Passos Coelho poderá perder as próximas eleições, sejam elas as locais, sejam as nacionais. No quadro de todas as decadências que o regime apresenta, arriscam-se mesmo a ser as derradeiras dentro do esquema edificado em 1976. A ser assim, pouco importará saber se a perda de uma maioria ou de uma liderança, significarão algo mais senão o obliterar de algumas panças impantes que não deixam ver os próprios pés que se aproximam do precipício.

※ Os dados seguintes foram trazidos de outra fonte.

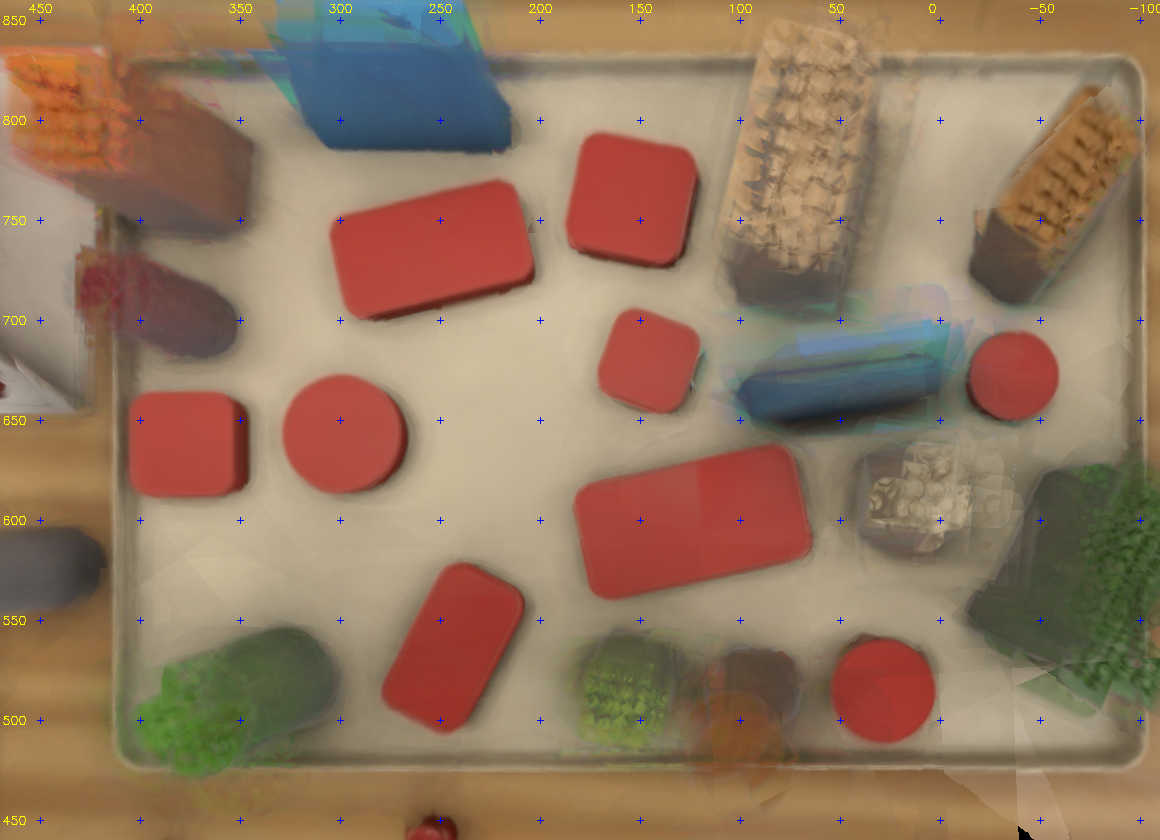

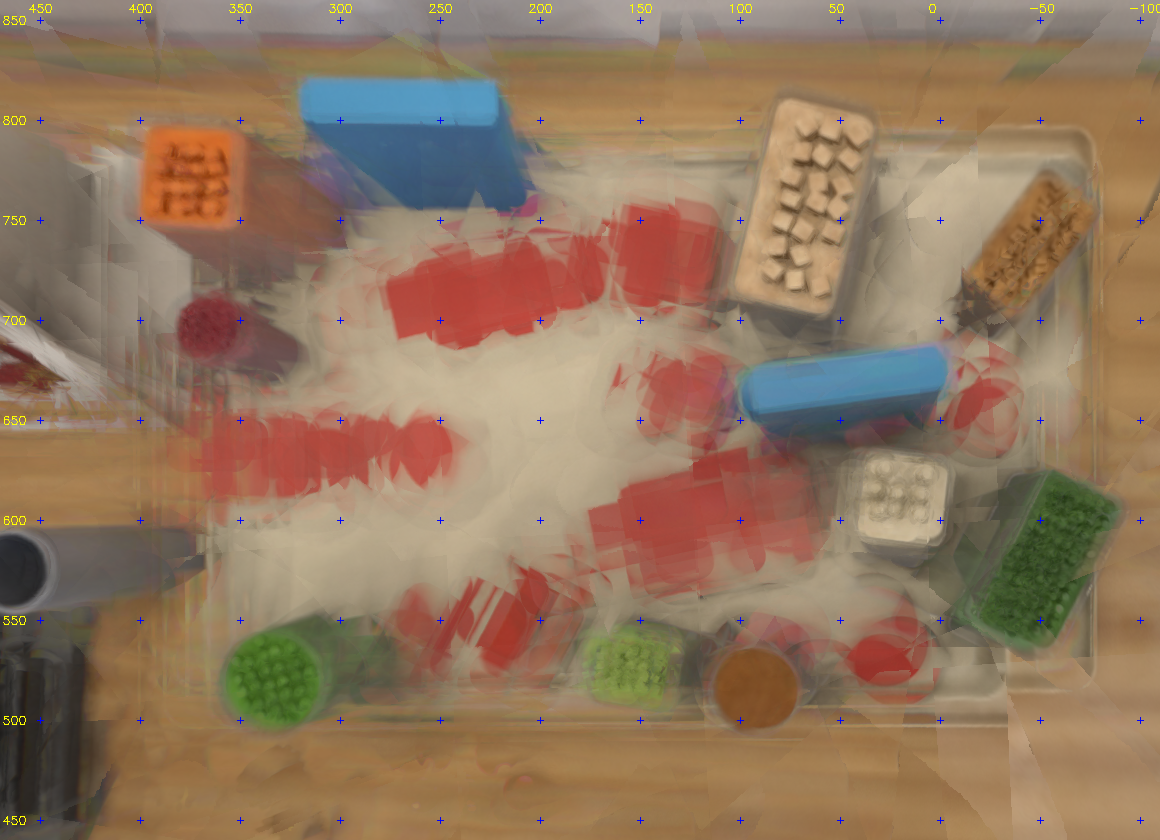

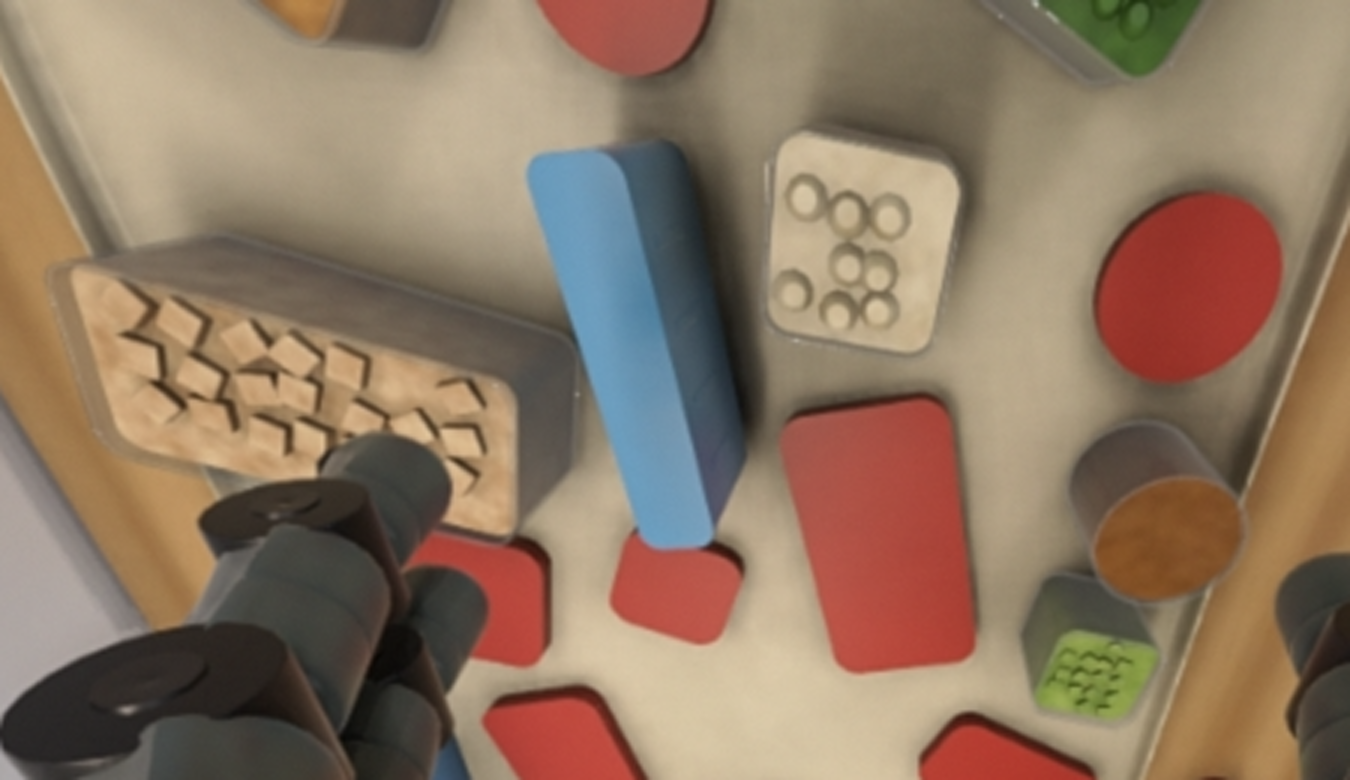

Muito há para fazer, desde o enfrentar da vergonhosamente esmagadora herança das PPP, até aos gastos e mordomias dos agentes da política e administração pública. O país deve de uma vez por todas entender que um "lugar político" consiste antes de tudo, no sacrifício a que o dever obriga. É certo verificarem-se erros no quadro da racionalização do aparelho do Estado - numa situação explosiva, os cortes a eito na saúde, educação e nos rendimentos de inserção deverão ser reavaliados -, mas há que seguir adiante, num momento em que PPC decerto terá entendido um Portugal que antes de construções teóricas acerca de uma certa liberdade individual plasmada pela servidão à iniciativa privada "liberal", tem como esteio de uma história que lhe garantiu a independência e a expansão, um Estado forte, regulador e eficaz nos múltiplos campos da sua acção. Sobretudo, o governo deverá ser intocável em matéria de lisura de procedimentos e no definitivo cercear de favoritismos. No campo externo, PPC poderá parecer "interessar-se pela Europa" e de facto procurar voltar às paragens de onde Portugal jamais deveria ter saído. Ora, isto está a ser feito. Até os ditos liberais recorrentes aos cofres do Estado disso sabem, embora prefiram continuar a procissão de queixinhas e indignações com autos-da-fé sem nexo. É mesmo necessário que se faça o que a contragosto há a fazer, pois ceder-se agora às conveniências de Partido, seja ele qual for, de uns tantos oportunistas sem espinha ou categoria para sequer governarem um quiosque de praça, condena o país a um mortal esfaqueamento sem remédio. Não está em causa o PS ou o PSD, é-nos totalmente indiferente o agente da mudança que gostemos ou não, há que realizar.
Ou aguentamos isto até ao fim, ou teremos um déspota de óculos escuros - em alternativa a um de barbas e boina - que nos submeta a infindáveis discursos sem tino, mordaças, barrigas vazias, pés descalços e pauladas lombo abaixo. No quadro institucional e internacional que se apresenta, não há outra forma.